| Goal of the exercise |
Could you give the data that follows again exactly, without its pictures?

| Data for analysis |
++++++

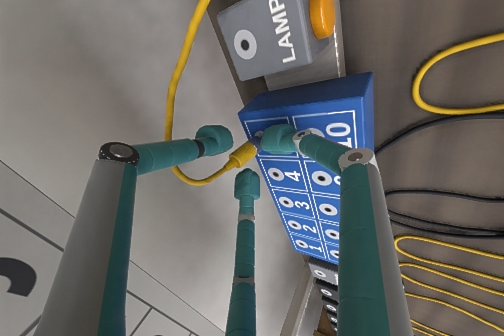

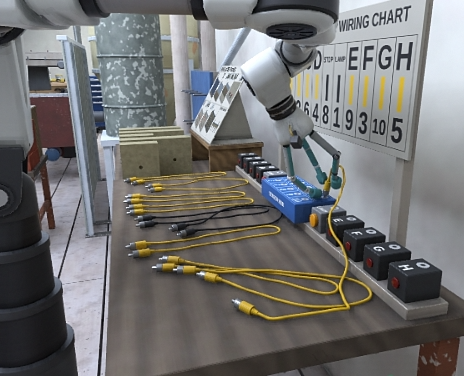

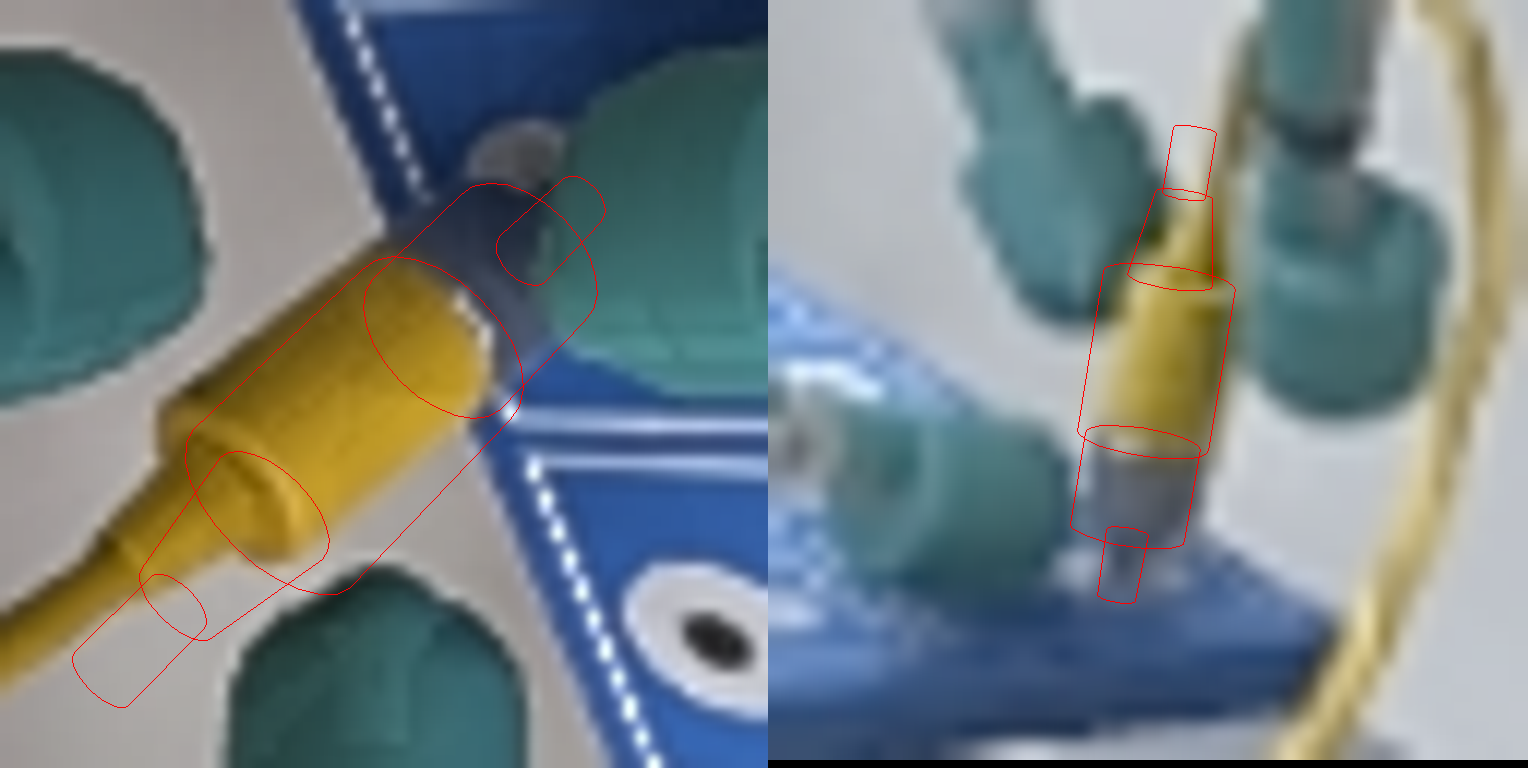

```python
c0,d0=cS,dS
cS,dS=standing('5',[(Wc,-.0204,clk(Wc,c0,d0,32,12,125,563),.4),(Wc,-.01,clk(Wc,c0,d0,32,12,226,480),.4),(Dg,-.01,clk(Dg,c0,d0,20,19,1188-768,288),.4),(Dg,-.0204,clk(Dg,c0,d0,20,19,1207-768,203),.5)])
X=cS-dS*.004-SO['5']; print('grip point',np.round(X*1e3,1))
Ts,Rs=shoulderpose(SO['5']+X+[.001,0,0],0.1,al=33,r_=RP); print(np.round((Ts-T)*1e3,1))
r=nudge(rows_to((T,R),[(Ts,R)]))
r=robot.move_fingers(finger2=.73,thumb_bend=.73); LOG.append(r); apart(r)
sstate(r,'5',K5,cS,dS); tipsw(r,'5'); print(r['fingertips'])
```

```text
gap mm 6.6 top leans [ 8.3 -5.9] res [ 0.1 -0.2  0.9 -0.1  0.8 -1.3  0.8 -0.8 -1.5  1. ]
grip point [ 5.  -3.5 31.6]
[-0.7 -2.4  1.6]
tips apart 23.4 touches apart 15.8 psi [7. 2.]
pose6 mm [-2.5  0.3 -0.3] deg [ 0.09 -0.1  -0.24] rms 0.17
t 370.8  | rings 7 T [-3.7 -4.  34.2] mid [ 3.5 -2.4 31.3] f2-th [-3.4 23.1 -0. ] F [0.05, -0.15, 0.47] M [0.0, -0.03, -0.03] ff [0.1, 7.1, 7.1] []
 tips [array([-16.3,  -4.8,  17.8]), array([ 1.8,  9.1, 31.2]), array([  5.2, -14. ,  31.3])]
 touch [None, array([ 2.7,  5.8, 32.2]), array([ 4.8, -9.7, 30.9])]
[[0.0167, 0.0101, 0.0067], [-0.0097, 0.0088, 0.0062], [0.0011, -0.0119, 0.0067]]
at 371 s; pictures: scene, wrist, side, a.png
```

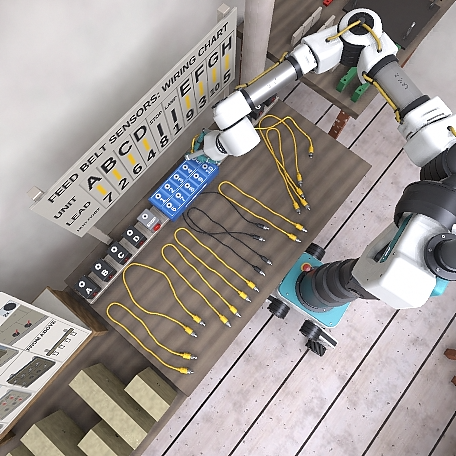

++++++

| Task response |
```python
c0,d0=cS,dS
cS,dS=standing('5',[(Wc,-.0204,clk(Wc,c0,d0,32,12,125,563),.4),(Wc,-.01,clk(Wc,c0,d0,32,12,226,480),.4),(Dg,-.01,clk(Dg,c0,d0,20,19,1188-768,288),.4),(Dg,-.0204,clk(Dg,c0,d0,20,19,1207-768,203),.5)])
X=cS-dS*.004-SO['5']; print('grip point',np.round(X*1e3,1))
Ts,Rs=shoulderpose(SO['5']+X+[.001,0,0],0.1,al=33,r_=RP); print(np.round((Ts-T)*1e3,1))
r=nudge(rows_to((T,R),[(Ts,R)]))
r=robot.move_fingers(finger2=.73,thumb_bend=.73); LOG.append(r); apart(r)
sstate(r,'5',K5,cS,dS); tipsw(r,'5'); print(r['fingertips'])
```

```text
gap mm 6.6 top leans [ 8.3 -5.9] res [ 0.1 -0.2  0.9 -0.1  0.8 -1.3  0.8 -0.8 -1.5  1. ]
grip point [ 5.  -3.5 31.6]
[-0.7 -2.4  1.6]
tips apart 23.4 touches apart 15.8 psi [7. 2.]
pose6 mm [-2.5  0.3 -0.3] deg [ 0.09 -0.1  -0.24] rms 0.17
t 370.8  | rings 7 T [-3.7 -4.  34.2] mid [ 3.5 -2.4 31.3] f2-th [-3.4 23.1 -0. ] F [0.05, -0.15, 0.47] M [0.0, -0.03, -0.03] ff [0.1, 7.1, 7.1] []
 tips [array([-16.3,  -4.8,  17.8]), array([ 1.8,  9.1, 31.2]), array([  5.2, -14. ,  31.3])]
 touch [None, array([ 2.7,  5.8, 32.2]), array([ 4.8, -9.7, 30.9])]
[[0.0167, 0.0101, 0.0067], [-0.0097, 0.0088, 0.0062], [0.0011, -0.0119, 0.0067]]
at 371 s; pictures: scene, wrist, side, a.png
```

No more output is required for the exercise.